Mainly, this is because mach_init disappears. And with it goes lots of
mechanism that is expected to be available by the processes one expects
to work with in single-user mode. Init also thinks "the old mach_init
is still the current one." So, as it launches processes on the way
back up - they all will try to talk to the dead mach_init - quite
unsuccessfully as you would imagine.
But there are also lots of other things that weren't as graceful as
they should be. One example is that the dynamic_pager process, which
manages the swap file creation/deletion for the kernel, goes away. Any
new one that comes up after a trip into single-user mode and back won't
know anything about the swap files that were created by the first one.
The current protocol between the kernel and this daemon doesn't help in
that regard - so confusion reigns there as well. There are a handful of
other similar issues. The result is that going back to
single-user-mode without the reboot is not a very safe or pleasant
thing to do at the moment.
Luckily, the reboot really doesn't add much time to the process - so
most people don't care about all this.

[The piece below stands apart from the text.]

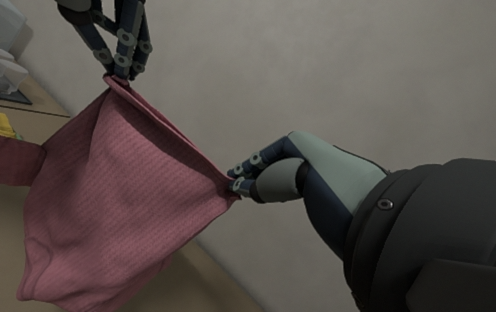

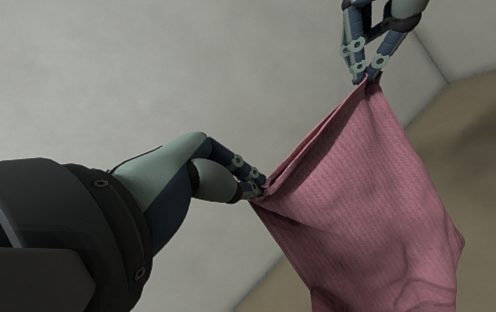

But if you are trying to "add
cleanup" at that stage before the reboot, it becomes all too apparent.
Mac OS X doesn't support the notion of single-user-mode on the way
down, so this isn't a problem there. But people using Darwin in ways
Mac OS X doesn't have noticed these and filed the appropriate bug
reports already.
And before the questions come, yes we are addressing these issues as
best we can. But until we nail them all satisfactorily, we don't want
to "fix" the mach_init thing. It will make too many things "appear" to
work - when they system is none the happier overall.
--Jim
[demime 0.98b removed an attachment of type application/pkcs7-signature which had a name of smime.p7s]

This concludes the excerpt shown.